When dealing with Next Generation Sequencing data, I am routinely asked by clients how to open sequence files. The answer is that given their huge size (often many million lines) and the consequent requirement in memory, they should probably not be opened in any way, they should only be processed.

Most software designed to work with NGS data will then process these files in a sequential fashion or stream, loading just the required amount of data from disk, processing it in memory and then outputting a result, freeing the memory used by the input data.

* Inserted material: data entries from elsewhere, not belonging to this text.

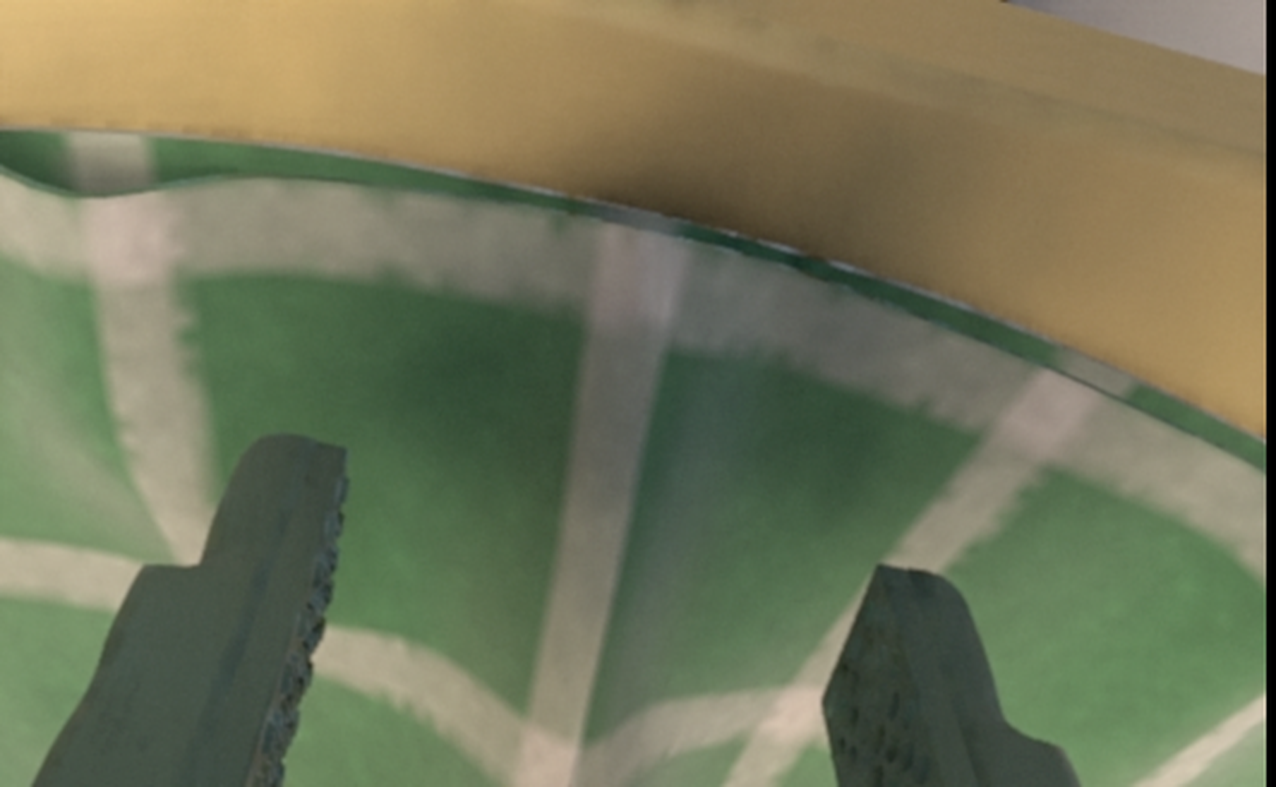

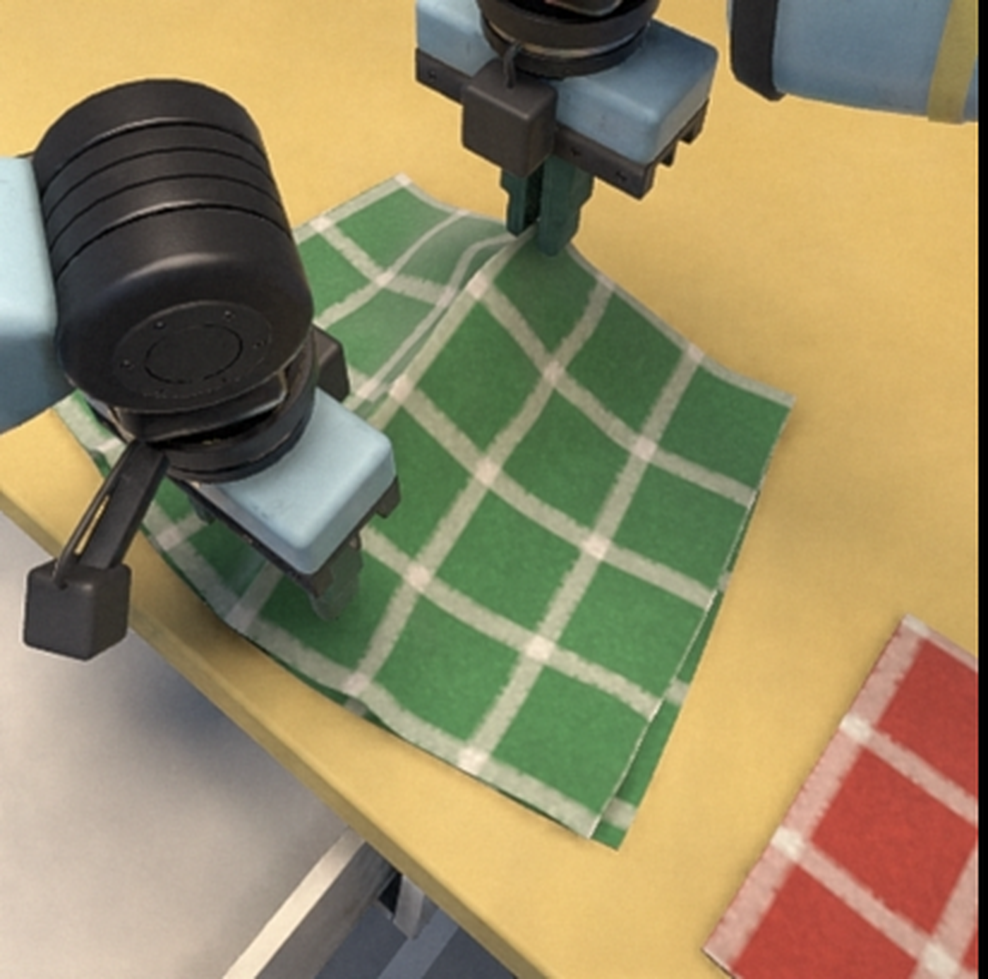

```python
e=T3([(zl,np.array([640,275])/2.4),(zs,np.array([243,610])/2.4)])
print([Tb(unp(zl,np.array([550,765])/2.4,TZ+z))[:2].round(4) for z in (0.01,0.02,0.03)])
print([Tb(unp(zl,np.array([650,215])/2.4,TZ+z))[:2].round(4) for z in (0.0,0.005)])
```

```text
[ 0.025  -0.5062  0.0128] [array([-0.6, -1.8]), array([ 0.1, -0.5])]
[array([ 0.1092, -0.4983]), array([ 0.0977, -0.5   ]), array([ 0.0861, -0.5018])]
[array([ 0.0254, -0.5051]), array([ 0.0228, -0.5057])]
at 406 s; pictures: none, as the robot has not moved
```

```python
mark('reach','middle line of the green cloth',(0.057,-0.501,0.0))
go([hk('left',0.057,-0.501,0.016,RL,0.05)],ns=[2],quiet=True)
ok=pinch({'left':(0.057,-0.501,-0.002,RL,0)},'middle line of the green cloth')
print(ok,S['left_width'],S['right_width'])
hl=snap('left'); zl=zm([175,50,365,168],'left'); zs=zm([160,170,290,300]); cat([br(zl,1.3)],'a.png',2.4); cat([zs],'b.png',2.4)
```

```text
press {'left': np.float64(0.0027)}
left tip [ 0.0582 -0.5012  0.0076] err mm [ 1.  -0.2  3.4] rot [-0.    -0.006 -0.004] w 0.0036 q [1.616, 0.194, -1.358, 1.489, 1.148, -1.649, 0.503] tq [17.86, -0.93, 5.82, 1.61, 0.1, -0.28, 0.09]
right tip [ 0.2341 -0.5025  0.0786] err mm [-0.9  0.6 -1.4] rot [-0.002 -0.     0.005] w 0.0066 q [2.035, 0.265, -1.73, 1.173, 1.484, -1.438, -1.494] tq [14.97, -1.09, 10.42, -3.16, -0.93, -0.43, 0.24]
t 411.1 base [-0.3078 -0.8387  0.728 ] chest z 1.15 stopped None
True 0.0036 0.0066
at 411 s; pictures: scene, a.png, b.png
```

Historically, computers never had that much RAM to begin with and thus, in the 70s (!), a plethora of tools have evolved on UNIX to perform that kind of processing directly from the shell. These tools are now standard on Linux and MacOS. Here, I will show a few of them that have proved especially useful in dealing with large files and providing the glue between parts of NGS computation pipelines.

sed

sed appeared in 1974 as a stream editor for UNIX that would allow to perform all sorts of manipulation on text files. Its most famous use is probably as a string replacement tool although many other functions are available. For example, say you download a gene annotation file from Ensemble only to realize that chromosomes are numbered from 1 to MT, whereas your reference genome was numbered from chr1 to chrM. Two consecutive calls to sed will allow conversion from one to the other:

sed 's/^/chr/g' Homo_sapiens.GRCh37.75.gtf | sed 's/chrMT/chrM/g' > Homo_sapiens.GRCh37.75.modified.gtf

sed can also be useful to extract parts of a file. For a simple tab-delimited file where you would like to extract field x, a simple cut -f x would do the trick. But for a less structured case, for instance a GTF file that stores data as a list of attributes in no particular order, you need the power of sed and regular expressions. For example, to extract gene names from a GTF file, knowing that field 8 contains strings similar to gene_name “GAPDH”, you could use the following sed command to fetch that portion of each line:

sed 's/.*gene_name "\([^"]*\)".*;/\1/g' Homo_sapiens.GRCh37.75.gtf

And then pipe that result to two other useful shell tools, sort and uniq, so that you end up with a non-redundant list of all genes.

sed 's/.*gene_name "\([^"]*\)".*;/\1/g' Homo_sapiens.GRCh37.75.gtf | sort | uniq > gene_list.txt

awk

awk was developed a few years later, in 1977 with a similar goal in mind, that is to facilitate one liner text modification, but with a larger set of functionalities. In particular, it introduced conditions and variables. As an example, let’s say you would like to calculate the average coverage of targeted regions in an exome capture experiment, you could make use of the excellent bedtools package to first compute the depth at each position of each feature in the annotation file and pipe the output to awk to summarize coverage by adding the last field of each line ($NF) and outputting only the average:

bedtools coverage -d  -a targets.bed -b sample.bam -split \
| awk '($1 == "chr1") { sum += $NF } END { print sum/NR }'

Stream redirection

In the last example, we saved some disk space by not having to write the output of bedtools to disk. However, if we would now like to compute the number of bases that have a 20X coverage or more, we would have to spend a few minutes to recompute coverage or save the intermediate result to disk (typically a few GB). We can optimize all this by using the tee command.

This tool, as its name implies, is used to split the standard output of a program so that it can be both displayed and saved to a file. Using some additional shell stream trickery, we can send the output to two processes at once:

bedtools coverage -d -a targets.bed -b sample.bam -split \
 | tee >(awk '{ sum += $NF } END { print sum/NR }' > coverage_mean.txt) \
 | awk '$NF>=20' | wc -l > coverage_20x.txt

A last example concerns the input to programs, specifically when you would like to send some data from a process to a software that wasn’t designed to accept stdin as input or if you want to send two stdout at once to the same program. Looking at the bedtools example again, we could calculate coverage on chromosome 1 only by using the following command:

bedtools coverage -d  -a <(grep ^chr1 targets.bed) -b <(samtools view sample.bam chr1) -split

Here, we have replaced two file arguments with calls to other commands. In the background, file descriptors will be created and used as buffer to stream the data between programs but once more, nothing is written on disk.

Obviously, we have only scratched the surface of the functionalities offered by these shell commands. Many other UNIX tools exist that deserve mention here: grep, cat, join, cut, wc, etc. I encourage you to take a look at them to increase your shell scripting skills!